Friday, November 30, 2007

New Mexico, Shut Up!

Apparently, New Mexico has a problem with genius.

in response to USA Today's Article: Some Not Laughing at New Mexico's Ugly Alien tourist ads All of the quotes in this entry are from this article.

" "New Mexico has a lot to offer — we don't need to bring our standards down," said Ken Mompellier, head of the convention and visitors bureau in Las Cruces, the state's fast-growing second-largest city, which has refused to use the alien ads to bolster local tourism pitches, as it normally would. "

Right, so having a hilarious campaign is bringing your standards down? Comedy sells. It's not like the new campaign features a scantily clad woman lying in the beautiful New Mexico desert with the tag: "New Mexico, Hottest Place In The Nation"


"...And the things I'm hearing from people, some of it is very negative." -Mompellier

There are people who will say negative things about anything.

List of The Famous and The Historical about which "people" have said "negative" "things":


  • Lord Byron
  • Steven Spielburg
  • Ernest Hemingway
  • Frank Miller
  • Martin Luther King Jr.
  • The Cotton Gin
  • The 13th Amendment to the United States of America's Constitution
  • Eating Food
  • Using Electric Instruments (i.e. guitar, piano, organ, violin, etc.)
  • Freedom of Speech
  • Taichovsky
  • Dancing
  • and, yes, your mother

But this is what bugs me most:


" Chris Stagg, a marketing executive at Taos Ski Valley who serves on the commission, said Saatchi's creative team might come back to the panel's next meeting with a "less harsh" version of the campaign.
Aliens are fine, he said, but do they need to be creatures "that look like they're going to suck your brains out?" "


Okay, that is the reason that these ads are funny and attractive. The juxtapostion of the tourism scenes and the hideous aliens. In an interview by Ben Kharakh at gothamist.com Gary Rudoren, Author, Rudoren, an author of the book Comedy by the Numbers is quoted:

"Absolutely! Adding surprise and juxtaposition in your design as well as your comedy keeps the audience on its edge. If you telegraph humor or if you make your architectural moves obvious, you lose a great creative opportunity in my opinion. I love visiting a building that reveals itself to me more as I move through it and observe it. I love humor that keeps me guessing and takes unusual choices."

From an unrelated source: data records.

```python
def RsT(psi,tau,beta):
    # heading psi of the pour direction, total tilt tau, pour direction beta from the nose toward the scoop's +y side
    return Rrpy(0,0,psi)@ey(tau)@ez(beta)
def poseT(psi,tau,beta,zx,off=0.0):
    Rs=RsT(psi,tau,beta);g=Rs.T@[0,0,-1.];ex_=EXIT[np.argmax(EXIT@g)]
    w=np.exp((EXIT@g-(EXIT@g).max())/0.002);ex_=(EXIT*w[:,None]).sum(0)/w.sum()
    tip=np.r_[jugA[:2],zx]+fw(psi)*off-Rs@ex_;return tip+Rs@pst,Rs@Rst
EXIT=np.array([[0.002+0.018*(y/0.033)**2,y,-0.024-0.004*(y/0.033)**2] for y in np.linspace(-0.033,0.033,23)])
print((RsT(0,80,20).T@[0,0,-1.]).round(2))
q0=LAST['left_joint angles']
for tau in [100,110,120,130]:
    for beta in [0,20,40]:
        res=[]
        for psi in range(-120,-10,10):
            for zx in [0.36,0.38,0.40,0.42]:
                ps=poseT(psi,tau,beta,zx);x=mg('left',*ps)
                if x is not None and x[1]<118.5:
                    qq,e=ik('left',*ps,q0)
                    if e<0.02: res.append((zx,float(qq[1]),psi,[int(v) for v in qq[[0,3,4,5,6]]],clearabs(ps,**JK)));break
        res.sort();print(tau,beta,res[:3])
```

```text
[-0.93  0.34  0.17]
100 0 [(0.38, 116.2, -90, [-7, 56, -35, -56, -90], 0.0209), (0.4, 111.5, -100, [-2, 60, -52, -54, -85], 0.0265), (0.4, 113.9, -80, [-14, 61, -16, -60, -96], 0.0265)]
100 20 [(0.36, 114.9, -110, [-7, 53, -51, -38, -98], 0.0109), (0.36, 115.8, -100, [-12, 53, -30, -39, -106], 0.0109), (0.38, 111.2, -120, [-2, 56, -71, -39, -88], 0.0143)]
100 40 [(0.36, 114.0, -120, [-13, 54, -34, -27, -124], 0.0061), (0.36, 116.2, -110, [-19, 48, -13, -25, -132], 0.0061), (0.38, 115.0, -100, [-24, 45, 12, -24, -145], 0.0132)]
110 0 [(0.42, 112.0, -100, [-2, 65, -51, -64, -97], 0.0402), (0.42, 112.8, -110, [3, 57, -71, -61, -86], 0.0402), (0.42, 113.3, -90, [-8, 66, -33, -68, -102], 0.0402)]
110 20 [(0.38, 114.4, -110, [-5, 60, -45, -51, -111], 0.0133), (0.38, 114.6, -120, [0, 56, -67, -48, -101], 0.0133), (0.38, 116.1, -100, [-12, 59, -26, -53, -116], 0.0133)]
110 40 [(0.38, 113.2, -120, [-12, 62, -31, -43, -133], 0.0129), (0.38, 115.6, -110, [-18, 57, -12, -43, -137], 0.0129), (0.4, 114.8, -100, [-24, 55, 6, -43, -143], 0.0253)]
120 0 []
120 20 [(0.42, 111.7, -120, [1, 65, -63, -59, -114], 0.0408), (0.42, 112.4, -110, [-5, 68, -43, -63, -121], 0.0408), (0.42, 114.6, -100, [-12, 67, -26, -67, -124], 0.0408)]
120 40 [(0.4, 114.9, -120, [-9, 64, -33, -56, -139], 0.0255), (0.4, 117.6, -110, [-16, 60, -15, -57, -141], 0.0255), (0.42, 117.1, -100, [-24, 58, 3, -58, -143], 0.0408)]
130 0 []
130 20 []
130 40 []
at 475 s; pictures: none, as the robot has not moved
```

There's a good point! Also, consider Gary Larson's ingenious comic strip The Far Side. Much of the hilarity of Larson lies in brilliant juxtaposition. As in the episode where ketchup bottles are watching a horror film. The film shows a ketchup bottle broken with its contents spilling out. A mother kethup bottle is turned, talking to her young son saying, "Don't worry, it's not real ketchup." THAT'S funny! and THAT'S Juxtaposition and THAT'S why these aliens are ingenious.

These alien ads have won an award for a good reason. They are great. They remind me of Super Bowl ads that usually feature some sort of rediculous juxtaposition. To spell it out: a tourist bicycling through New Mexico is not funny; a hideous alien sucking the brains out of astronauts is not funny - but a hideous alien bicycling through New Mexico, THAT'S funny!